Second, neuropsychological tests can be sensitive to cognitive improvement in schizophrenic
patients. Third, cognitive enhancements make a real-world difference.”
The problem then, possibly lies in drug-drug interactions between the substances
believed to target cognition and various antipsychotics. One of the most successful
set of drugs that have been targeting cognition in animal models act on D 1 receptors.
D 1 receptors, which are mostly in the cortex, have been implicated in cognition,
and manipulation of these receptors reliably results in changes in certain aspects
of cognitive functioning. D 2 receptors, which lie mostly in the striatum, have
also been implicated, specifically in schizophrenia, where considerable data suggest
that schizophrenic patients have too much activity in the striatum, and not enough
in the cortex. And therein lies the rub. All successful antipsychotics antagonize
D 2 receptors; however, the majority of substances that can both target D 1 receptors
and pass the blood-brain barrier excite D 2 receptors. Examples include amphetamine
and l-dopa.
There are multiple other possible targets. Nicotinic acetylcholinergic activity
is impaired in schizophrenia, but the extremely short half-life of the currently
available drugs limits their therapeutic use. The glutamate system is also clearly
involved in schizophrenia, as evidenced by the results of studies examining PCP
and ketamine, but previous therapeutic efforts have been disappointing.
“We may have to move away from drugs with a single specific target,” suggests
Dr. Harvey. “Sometimes, you can’t treat the cause of an illness, and
you’ve got to treat the consequences instead.” This approach could
explain the success of amphetamine, which has a widespread excitatory effect on
the brain. Since most of the individual targets for cognitive enhancement in schizophrenia
interact with each other, altering the functioning of one system may lead to a
compensatory reaction on the part of other systems. This compensatory reaction
may also be related to the effects of antipsychotic medications as well.

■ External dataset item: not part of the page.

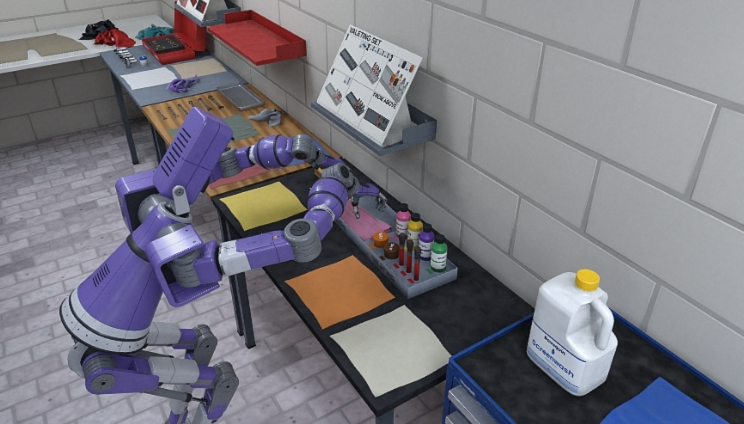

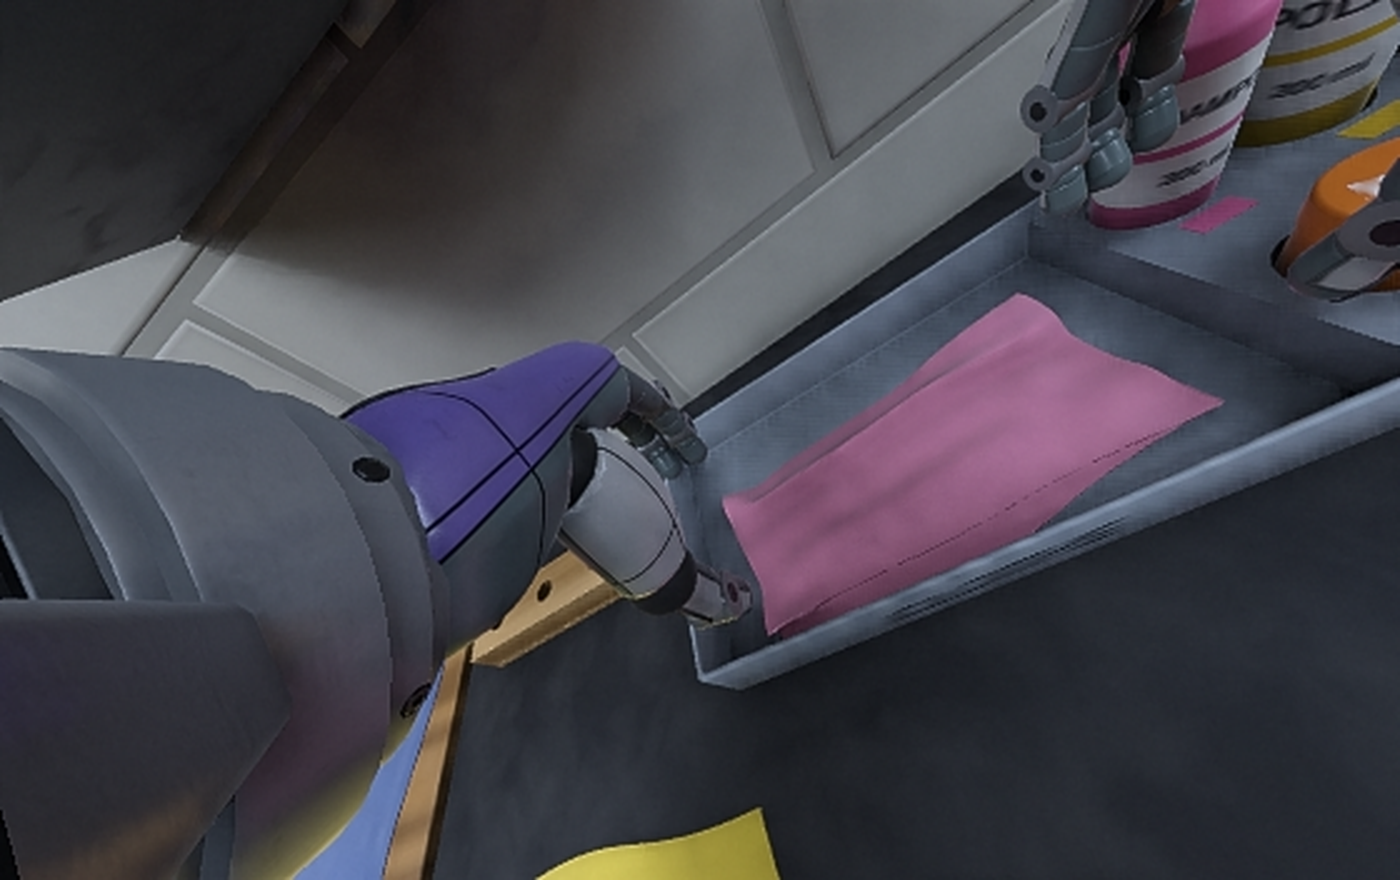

There may be other issues; some studies of people with
schizophrenia suggest that there may be certain cognitive abnormalities that
influence a wide array of other aspects of cognition. “The problem with schizophrenic patients may
just be that their brains process things too slowly,” Dr. Harvey says. “Processing
speed shows the greatest correlation to specific functional outcomes, and it’s
easy to posit how it could negatively impact memory, attention, and any cognitive
process where information has to be processed sequentially. If your cognitive processing
is extraordinarily slow, everything else can seem to be really fast.”
Targeting cognition in schizophrenia is a complex problem.
Increasingly vast resources are being directed toward this goal, and although
substances aimed at specific molecular targets have shown little success, the
efficacy of more widely acting substances such as amphetamine and the benefits
of studies of computer-based cognitive remediation is cause for cautious optimism. “It may turn out,” Dr.
Harvey says, “that, as with so many other psychiatric advances, we find the
right drug through pure chance.”
Disclosure: Dr. Harvey is a consultant to AstraZeneca, Bristol-Meyers Squibb, Eli Lilly, Janssen, Novartis, Pfizer, Sanofi-Aventis, and Wyeth; and receives grants from Bristol-Meyers Squibb, Janssen, and Pfizer.